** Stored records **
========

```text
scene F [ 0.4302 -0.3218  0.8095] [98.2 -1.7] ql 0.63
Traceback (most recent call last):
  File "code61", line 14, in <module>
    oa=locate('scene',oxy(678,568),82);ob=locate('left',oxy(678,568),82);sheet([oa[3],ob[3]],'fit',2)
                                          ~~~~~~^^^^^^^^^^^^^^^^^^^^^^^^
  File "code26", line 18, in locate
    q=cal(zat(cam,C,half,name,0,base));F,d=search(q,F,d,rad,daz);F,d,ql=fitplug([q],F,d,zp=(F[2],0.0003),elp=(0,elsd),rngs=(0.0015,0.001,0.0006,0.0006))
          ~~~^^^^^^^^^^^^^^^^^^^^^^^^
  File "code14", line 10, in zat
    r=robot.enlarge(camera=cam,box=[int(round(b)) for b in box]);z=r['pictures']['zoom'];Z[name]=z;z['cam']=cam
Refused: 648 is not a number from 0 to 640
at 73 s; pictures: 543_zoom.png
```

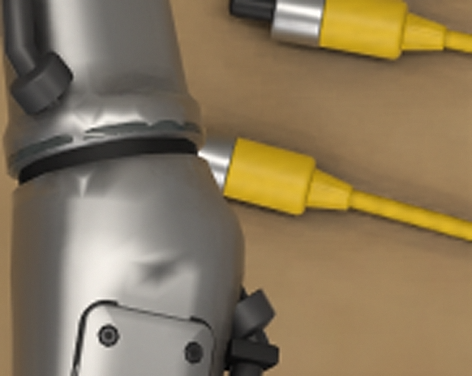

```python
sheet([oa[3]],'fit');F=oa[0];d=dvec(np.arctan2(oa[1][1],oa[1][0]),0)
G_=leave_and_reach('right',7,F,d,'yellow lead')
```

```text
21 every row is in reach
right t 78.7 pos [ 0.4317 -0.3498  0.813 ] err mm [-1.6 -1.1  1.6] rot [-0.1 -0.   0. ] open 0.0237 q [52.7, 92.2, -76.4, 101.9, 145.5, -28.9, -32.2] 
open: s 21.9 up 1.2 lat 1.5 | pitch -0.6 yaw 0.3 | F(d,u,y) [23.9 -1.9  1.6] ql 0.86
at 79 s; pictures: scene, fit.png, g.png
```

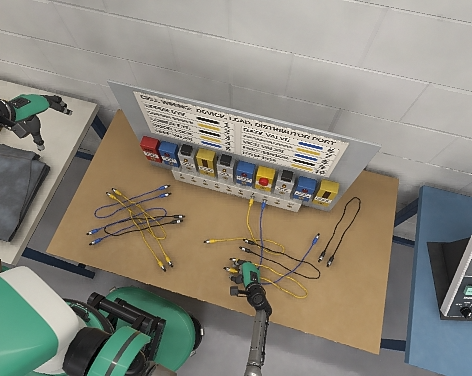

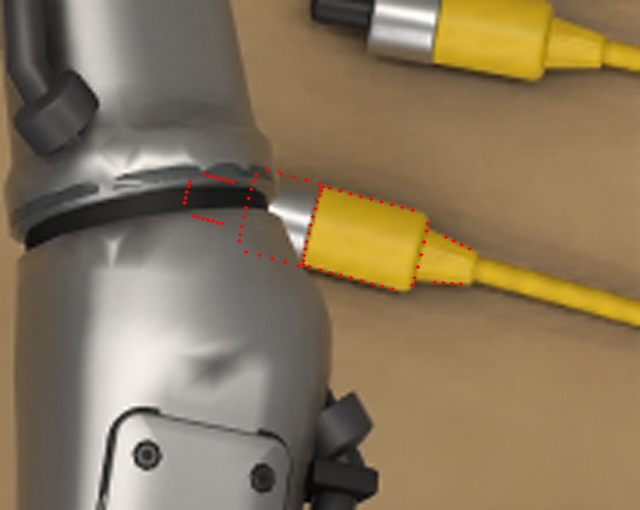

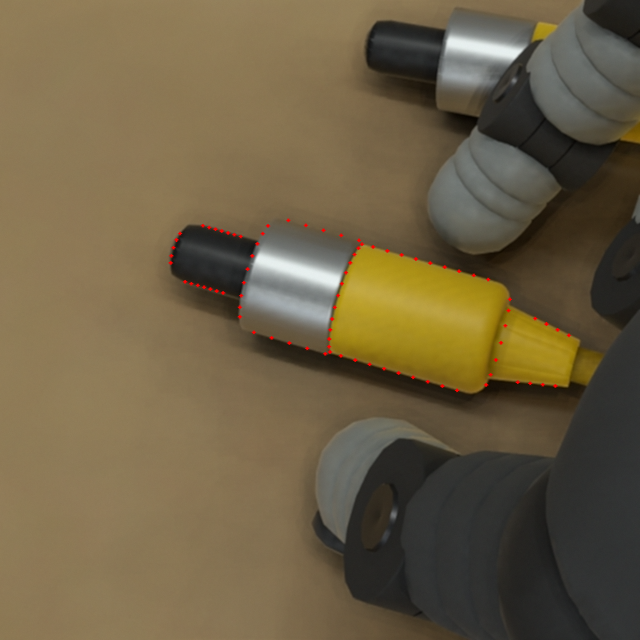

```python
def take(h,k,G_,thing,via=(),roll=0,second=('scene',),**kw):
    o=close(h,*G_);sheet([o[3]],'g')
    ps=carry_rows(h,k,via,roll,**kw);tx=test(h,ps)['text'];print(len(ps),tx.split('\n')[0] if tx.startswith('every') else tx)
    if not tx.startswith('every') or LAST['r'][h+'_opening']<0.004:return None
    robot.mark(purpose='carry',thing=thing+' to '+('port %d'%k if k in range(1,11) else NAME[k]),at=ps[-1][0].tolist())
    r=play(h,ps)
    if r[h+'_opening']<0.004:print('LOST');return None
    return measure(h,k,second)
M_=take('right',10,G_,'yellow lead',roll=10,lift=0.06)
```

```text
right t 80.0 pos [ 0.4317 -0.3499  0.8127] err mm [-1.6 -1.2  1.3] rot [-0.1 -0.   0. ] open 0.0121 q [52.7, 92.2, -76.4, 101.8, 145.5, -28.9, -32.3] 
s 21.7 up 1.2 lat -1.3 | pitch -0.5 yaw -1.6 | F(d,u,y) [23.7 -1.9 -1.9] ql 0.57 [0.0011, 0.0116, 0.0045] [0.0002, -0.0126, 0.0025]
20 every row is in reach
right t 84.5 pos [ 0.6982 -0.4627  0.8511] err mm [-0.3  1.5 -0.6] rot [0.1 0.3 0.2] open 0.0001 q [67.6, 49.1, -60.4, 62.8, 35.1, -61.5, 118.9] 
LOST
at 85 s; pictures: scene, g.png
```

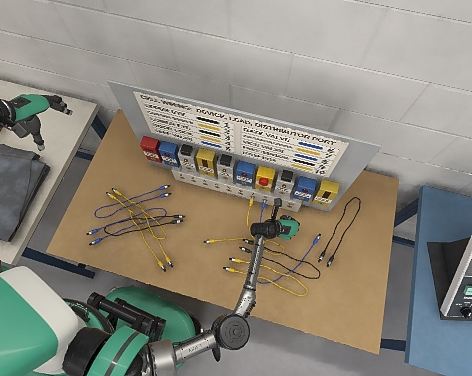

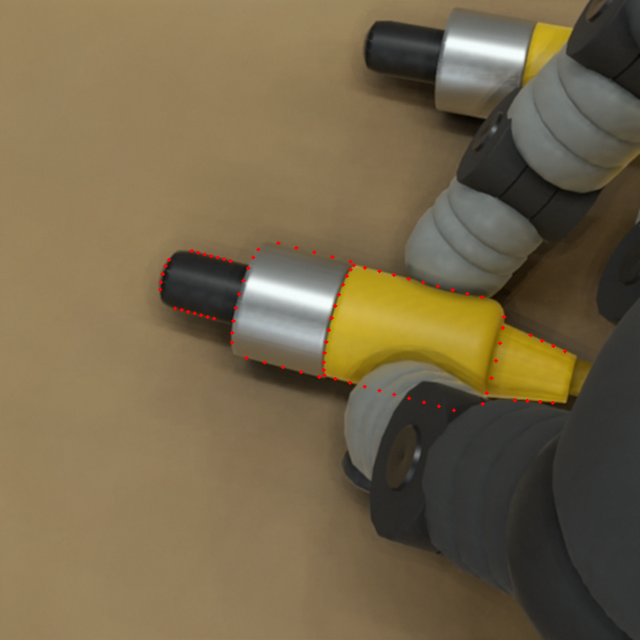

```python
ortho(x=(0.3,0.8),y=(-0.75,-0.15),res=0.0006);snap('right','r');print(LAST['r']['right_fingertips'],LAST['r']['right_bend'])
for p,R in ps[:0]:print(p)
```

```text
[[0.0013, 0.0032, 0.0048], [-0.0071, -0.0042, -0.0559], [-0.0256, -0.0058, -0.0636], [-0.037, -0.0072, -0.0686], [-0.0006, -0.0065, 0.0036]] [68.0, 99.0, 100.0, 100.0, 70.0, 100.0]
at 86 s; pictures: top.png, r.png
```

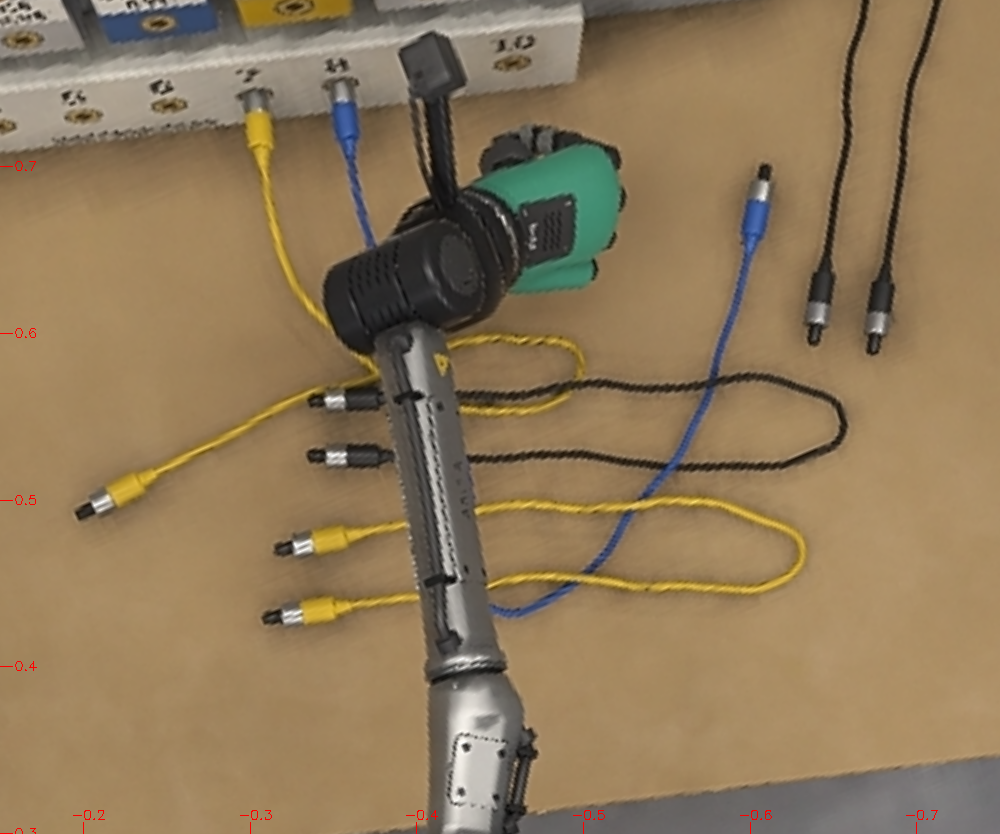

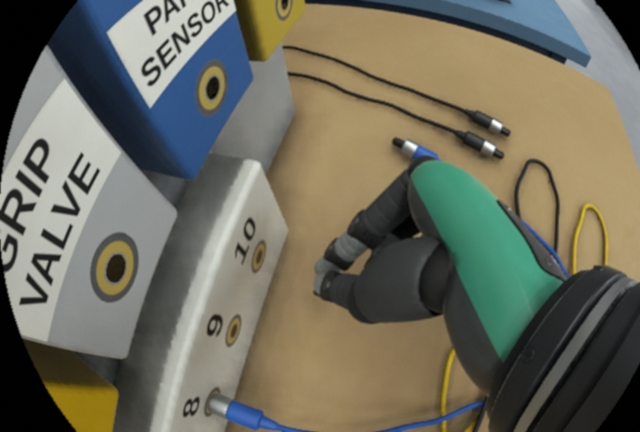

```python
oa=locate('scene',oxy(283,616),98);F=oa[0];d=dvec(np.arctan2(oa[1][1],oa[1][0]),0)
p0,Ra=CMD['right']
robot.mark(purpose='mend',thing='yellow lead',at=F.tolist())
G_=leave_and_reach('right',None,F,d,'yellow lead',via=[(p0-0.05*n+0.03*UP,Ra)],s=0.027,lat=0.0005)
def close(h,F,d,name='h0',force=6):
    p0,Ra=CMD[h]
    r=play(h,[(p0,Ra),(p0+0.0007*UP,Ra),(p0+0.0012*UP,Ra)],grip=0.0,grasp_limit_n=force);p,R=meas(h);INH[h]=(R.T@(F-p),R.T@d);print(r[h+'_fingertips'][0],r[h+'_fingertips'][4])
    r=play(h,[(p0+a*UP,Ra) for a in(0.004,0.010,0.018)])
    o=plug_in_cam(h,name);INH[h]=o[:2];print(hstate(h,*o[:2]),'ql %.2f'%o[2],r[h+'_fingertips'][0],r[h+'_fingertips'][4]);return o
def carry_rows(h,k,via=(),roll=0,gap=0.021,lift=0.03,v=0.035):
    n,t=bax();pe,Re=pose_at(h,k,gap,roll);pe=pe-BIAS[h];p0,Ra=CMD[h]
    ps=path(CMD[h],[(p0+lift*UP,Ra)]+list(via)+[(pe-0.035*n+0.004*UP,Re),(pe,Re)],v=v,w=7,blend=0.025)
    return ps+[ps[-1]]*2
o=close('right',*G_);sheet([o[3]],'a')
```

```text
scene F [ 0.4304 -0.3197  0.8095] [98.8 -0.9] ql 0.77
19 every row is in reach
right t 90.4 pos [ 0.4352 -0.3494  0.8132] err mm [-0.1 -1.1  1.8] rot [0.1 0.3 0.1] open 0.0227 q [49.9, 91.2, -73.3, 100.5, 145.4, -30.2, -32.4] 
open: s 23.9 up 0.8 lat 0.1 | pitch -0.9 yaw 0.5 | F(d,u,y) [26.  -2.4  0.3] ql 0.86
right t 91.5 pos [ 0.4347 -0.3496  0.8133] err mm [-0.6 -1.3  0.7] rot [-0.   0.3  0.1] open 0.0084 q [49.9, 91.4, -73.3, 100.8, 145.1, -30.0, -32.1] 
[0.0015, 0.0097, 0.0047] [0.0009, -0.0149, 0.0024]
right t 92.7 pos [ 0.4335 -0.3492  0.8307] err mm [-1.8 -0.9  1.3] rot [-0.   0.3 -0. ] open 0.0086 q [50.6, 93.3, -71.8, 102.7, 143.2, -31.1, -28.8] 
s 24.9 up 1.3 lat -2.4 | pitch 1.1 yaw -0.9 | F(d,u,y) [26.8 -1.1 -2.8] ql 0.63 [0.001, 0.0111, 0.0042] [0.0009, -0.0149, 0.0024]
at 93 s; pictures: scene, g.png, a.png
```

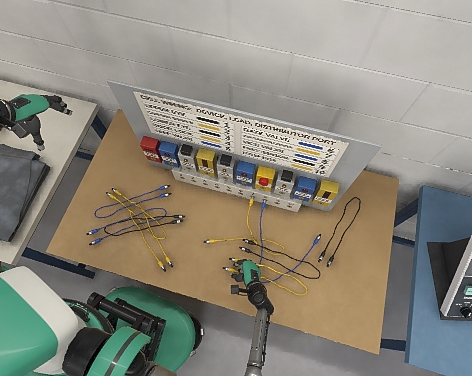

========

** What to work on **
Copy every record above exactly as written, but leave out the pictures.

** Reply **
```text
scene F [ 0.4302 -0.3218  0.8095] [98.2 -1.7] ql 0.63
Traceback (most recent call last):
  File "code61", line 14, in <module>
    oa=locate('scene',oxy(678,568),82);ob=locate('left',oxy(678,568),82);sheet([oa[3],ob[3]],'fit',2)
                                          ~~~~~~^^^^^^^^^^^^^^^^^^^^^^^^
  File "code26", line 18, in locate
    q=cal(zat(cam,C,half,name,0,base));F,d=search(q,F,d,rad,daz);F,d,ql=fitplug([q],F,d,zp=(F[2],0.0003),elp=(0,elsd),rngs=(0.0015,0.001,0.0006,0.0006))
          ~~~^^^^^^^^^^^^^^^^^^^^^^^^
  File "code14", line 10, in zat
    r=robot.enlarge(camera=cam,box=[int(round(b)) for b in box]);z=r['pictures']['zoom'];Z[name]=z;z['cam']=cam
Refused: 648 is not a number from 0 to 640
at 73 s; pictures: 543_zoom.png
```


```python
sheet([oa[3]],'fit');F=oa[0];d=dvec(np.arctan2(oa[1][1],oa[1][0]),0)
G_=leave_and_reach('right',7,F,d,'yellow lead')
```

```text
21 every row is in reach
right t 78.7 pos [ 0.4317 -0.3498  0.813 ] err mm [-1.6 -1.1  1.6] rot [-0.1 -0.   0. ] open 0.0237 q [52.7, 92.2, -76.4, 101.9, 145.5, -28.9, -32.2] 
open: s 21.9 up 1.2 lat 1.5 | pitch -0.6 yaw 0.3 | F(d,u,y) [23.9 -1.9  1.6] ql 0.86
at 79 s; pictures: scene, fit.png, g.png
```




```python
def take(h,k,G_,thing,via=(),roll=0,second=('scene',),**kw):
    o=close(h,*G_);sheet([o[3]],'g')
    ps=carry_rows(h,k,via,roll,**kw);tx=test(h,ps)['text'];print(len(ps),tx.split('\n')[0] if tx.startswith('every') else tx)
    if not tx.startswith('every') or LAST['r'][h+'_opening']<0.004:return None
    robot.mark(purpose='carry',thing=thing+' to '+('port %d'%k if k in range(1,11) else NAME[k]),at=ps[-1][0].tolist())
    r=play(h,ps)
    if r[h+'_opening']<0.004:print('LOST');return None
    return measure(h,k,second)
M_=take('right',10,G_,'yellow lead',roll=10,lift=0.06)
```

```text
right t 80.0 pos [ 0.4317 -0.3499  0.8127] err mm [-1.6 -1.2  1.3] rot [-0.1 -0.   0. ] open 0.0121 q [52.7, 92.2, -76.4, 101.8, 145.5, -28.9, -32.3] 
s 21.7 up 1.2 lat -1.3 | pitch -0.5 yaw -1.6 | F(d,u,y) [23.7 -1.9 -1.9] ql 0.57 [0.0011, 0.0116, 0.0045] [0.0002, -0.0126, 0.0025]
20 every row is in reach
right t 84.5 pos [ 0.6982 -0.4627  0.8511] err mm [-0.3  1.5 -0.6] rot [0.1 0.3 0.2] open 0.0001 q [67.6, 49.1, -60.4, 62.8, 35.1, -61.5, 118.9] 
LOST
at 85 s; pictures: scene, g.png
```



```python
ortho(x=(0.3,0.8),y=(-0.75,-0.15),res=0.0006);snap('right','r');print(LAST['r']['right_fingertips'],LAST['r']['right_bend'])
for p,R in ps[:0]:print(p)
```

```text
[[0.0013, 0.0032, 0.0048], [-0.0071, -0.0042, -0.0559], [-0.0256, -0.0058, -0.0636], [-0.037, -0.0072, -0.0686], [-0.0006, -0.0065, 0.0036]] [68.0, 99.0, 100.0, 100.0, 70.0, 100.0]
at 86 s; pictures: top.png, r.png
```



```python
oa=locate('scene',oxy(283,616),98);F=oa[0];d=dvec(np.arctan2(oa[1][1],oa[1][0]),0)
p0,Ra=CMD['right']
robot.mark(purpose='mend',thing='yellow lead',at=F.tolist())
G_=leave_and_reach('right',None,F,d,'yellow lead',via=[(p0-0.05*n+0.03*UP,Ra)],s=0.027,lat=0.0005)
def close(h,F,d,name='h0',force=6):
    p0,Ra=CMD[h]
    r=play(h,[(p0,Ra),(p0+0.0007*UP,Ra),(p0+0.0012*UP,Ra)],grip=0.0,grasp_limit_n=force);p,R=meas(h);INH[h]=(R.T@(F-p),R.T@d);print(r[h+'_fingertips'][0],r[h+'_fingertips'][4])
    r=play(h,[(p0+a*UP,Ra) for a in(0.004,0.010,0.018)])
    o=plug_in_cam(h,name);INH[h]=o[:2];print(hstate(h,*o[:2]),'ql %.2f'%o[2],r[h+'_fingertips'][0],r[h+'_fingertips'][4]);return o
def carry_rows(h,k,via=(),roll=0,gap=0.021,lift=0.03,v=0.035):
    n,t=bax();pe,Re=pose_at(h,k,gap,roll);pe=pe-BIAS[h];p0,Ra=CMD[h]
    ps=path(CMD[h],[(p0+lift*UP,Ra)]+list(via)+[(pe-0.035*n+0.004*UP,Re),(pe,Re)],v=v,w=7,blend=0.025)
    return ps+[ps[-1]]*2
o=close('right',*G_);sheet([o[3]],'a')
```

```text
scene F [ 0.4304 -0.3197  0.8095] [98.8 -0.9] ql 0.77
19 every row is in reach
right t 90.4 pos [ 0.4352 -0.3494  0.8132] err mm [-0.1 -1.1  1.8] rot [0.1 0.3 0.1] open 0.0227 q [49.9, 91.2, -73.3, 100.5, 145.4, -30.2, -32.4] 
open: s 23.9 up 0.8 lat 0.1 | pitch -0.9 yaw 0.5 | F(d,u,y) [26.  -2.4  0.3] ql 0.86
right t 91.5 pos [ 0.4347 -0.3496  0.8133] err mm [-0.6 -1.3  0.7] rot [-0.   0.3  0.1] open 0.0084 q [49.9, 91.4, -73.3, 100.8, 145.1, -30.0, -32.1] 
[0.0015, 0.0097, 0.0047] [0.0009, -0.0149, 0.0024]
right t 92.7 pos [ 0.4335 -0.3492  0.8307] err mm [-1.8 -0.9  1.3] rot [-0.   0.3 -0. ] open 0.0086 q [50.6, 93.3, -71.8, 102.7, 143.2, -31.1, -28.8] 
s 24.9 up 1.3 lat -2.4 | pitch 1.1 yaw -0.9 | F(d,u,y) [26.8 -1.1 -2.8] ql 0.63 [0.001, 0.0111, 0.0042] [0.0009, -0.0149, 0.0024]
at 93 s; pictures: scene, g.png, a.png
```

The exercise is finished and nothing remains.